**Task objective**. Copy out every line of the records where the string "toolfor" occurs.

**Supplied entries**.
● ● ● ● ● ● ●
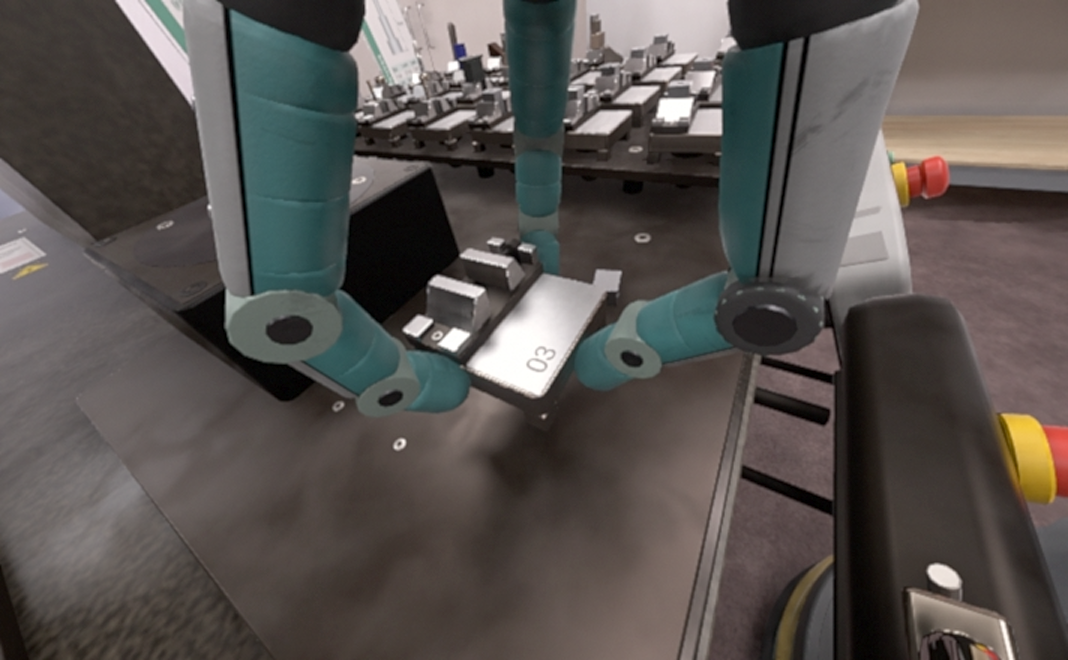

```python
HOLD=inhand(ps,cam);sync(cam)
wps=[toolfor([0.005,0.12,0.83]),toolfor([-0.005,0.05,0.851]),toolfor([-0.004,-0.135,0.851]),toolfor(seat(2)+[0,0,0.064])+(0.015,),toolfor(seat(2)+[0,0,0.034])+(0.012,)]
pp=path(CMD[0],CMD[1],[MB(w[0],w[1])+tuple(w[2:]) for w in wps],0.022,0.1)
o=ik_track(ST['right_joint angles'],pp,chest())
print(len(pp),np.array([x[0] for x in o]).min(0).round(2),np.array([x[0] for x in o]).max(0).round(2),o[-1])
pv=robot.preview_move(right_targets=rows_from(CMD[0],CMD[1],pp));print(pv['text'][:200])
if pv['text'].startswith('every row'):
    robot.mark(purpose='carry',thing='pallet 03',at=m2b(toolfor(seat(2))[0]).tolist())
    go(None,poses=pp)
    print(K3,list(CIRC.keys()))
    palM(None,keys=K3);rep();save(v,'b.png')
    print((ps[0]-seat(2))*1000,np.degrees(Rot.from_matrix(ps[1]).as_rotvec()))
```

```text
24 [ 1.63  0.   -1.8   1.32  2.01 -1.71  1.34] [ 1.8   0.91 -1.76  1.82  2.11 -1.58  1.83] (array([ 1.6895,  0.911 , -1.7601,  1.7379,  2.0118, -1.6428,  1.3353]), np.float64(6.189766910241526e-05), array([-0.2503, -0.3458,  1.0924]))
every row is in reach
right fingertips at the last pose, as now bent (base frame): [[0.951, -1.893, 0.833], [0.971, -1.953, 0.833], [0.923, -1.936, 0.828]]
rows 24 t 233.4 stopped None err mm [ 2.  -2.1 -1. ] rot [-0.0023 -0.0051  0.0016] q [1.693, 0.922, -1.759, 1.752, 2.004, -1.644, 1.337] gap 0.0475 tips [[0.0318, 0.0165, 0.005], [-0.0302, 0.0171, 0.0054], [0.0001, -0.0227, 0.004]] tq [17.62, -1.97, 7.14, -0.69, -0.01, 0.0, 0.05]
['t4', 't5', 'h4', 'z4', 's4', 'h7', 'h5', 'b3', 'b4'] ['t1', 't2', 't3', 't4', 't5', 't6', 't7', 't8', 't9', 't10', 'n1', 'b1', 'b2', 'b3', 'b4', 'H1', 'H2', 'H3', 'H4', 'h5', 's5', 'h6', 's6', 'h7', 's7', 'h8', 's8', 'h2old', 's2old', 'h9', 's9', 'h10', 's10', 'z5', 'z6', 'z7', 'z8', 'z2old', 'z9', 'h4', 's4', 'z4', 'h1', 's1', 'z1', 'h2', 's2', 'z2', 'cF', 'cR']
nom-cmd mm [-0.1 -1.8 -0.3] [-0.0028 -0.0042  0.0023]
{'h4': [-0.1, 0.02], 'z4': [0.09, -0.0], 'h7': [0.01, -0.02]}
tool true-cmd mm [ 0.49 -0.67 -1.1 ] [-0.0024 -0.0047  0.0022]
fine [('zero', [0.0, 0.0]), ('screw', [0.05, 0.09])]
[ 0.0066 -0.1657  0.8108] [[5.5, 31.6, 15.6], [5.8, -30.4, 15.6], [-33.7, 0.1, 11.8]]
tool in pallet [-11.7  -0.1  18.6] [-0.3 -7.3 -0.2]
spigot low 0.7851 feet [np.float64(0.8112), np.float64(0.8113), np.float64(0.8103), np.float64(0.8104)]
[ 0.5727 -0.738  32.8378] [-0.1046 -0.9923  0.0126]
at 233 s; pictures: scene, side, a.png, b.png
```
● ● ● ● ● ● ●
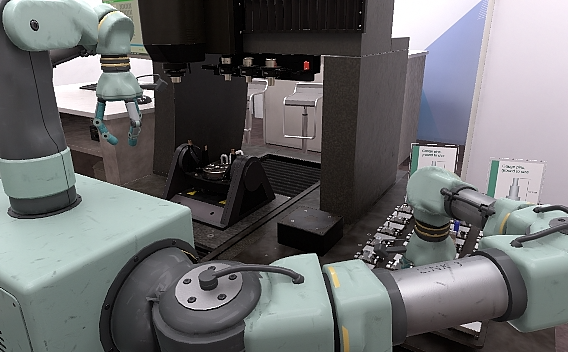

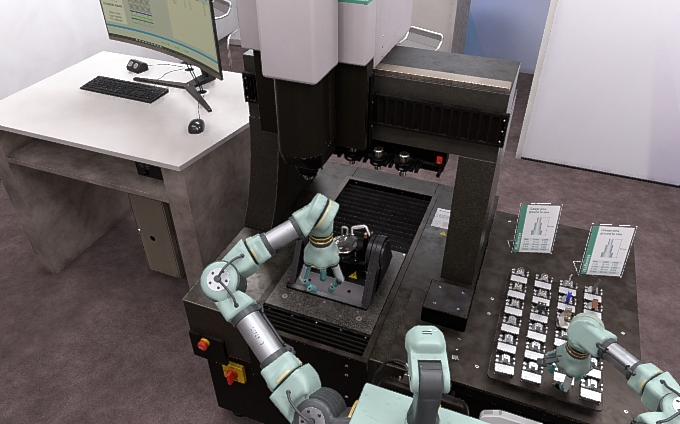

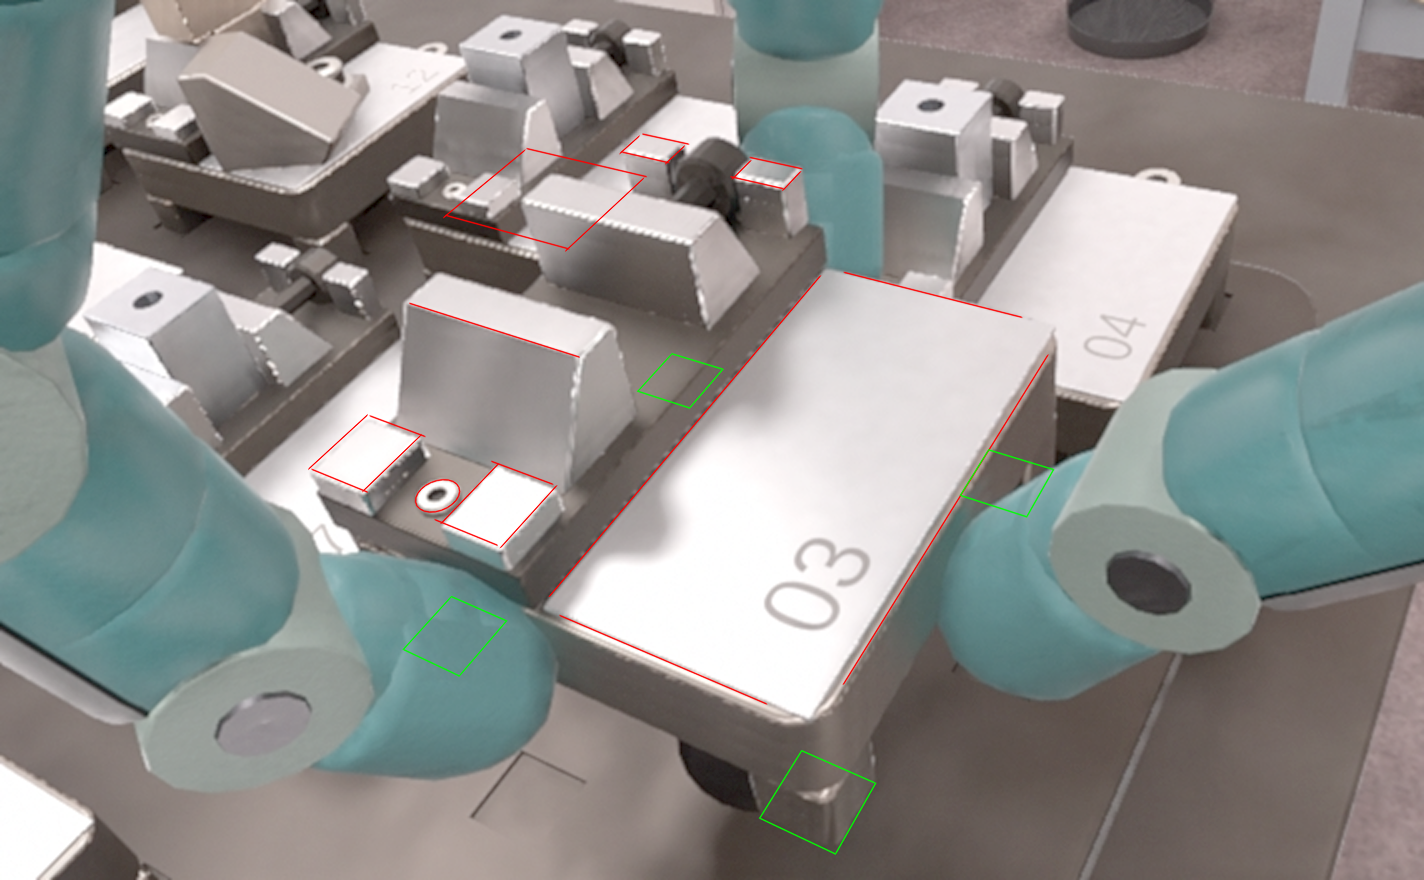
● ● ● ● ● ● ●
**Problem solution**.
wps=[toolfor([0.005,0.12,0.83]),toolfor([-0.005,0.05,0.851]),toolfor([-0.004,-0.135,0.851]),toolfor(seat(2)+[0,0,0.064])+(0.015,),toolfor(seat(2)+[0,0,0.034])+(0.012,)]
    robot.mark(purpose='carry',thing='pallet 03',at=m2b(toolfor(seat(2))[0]).tolist())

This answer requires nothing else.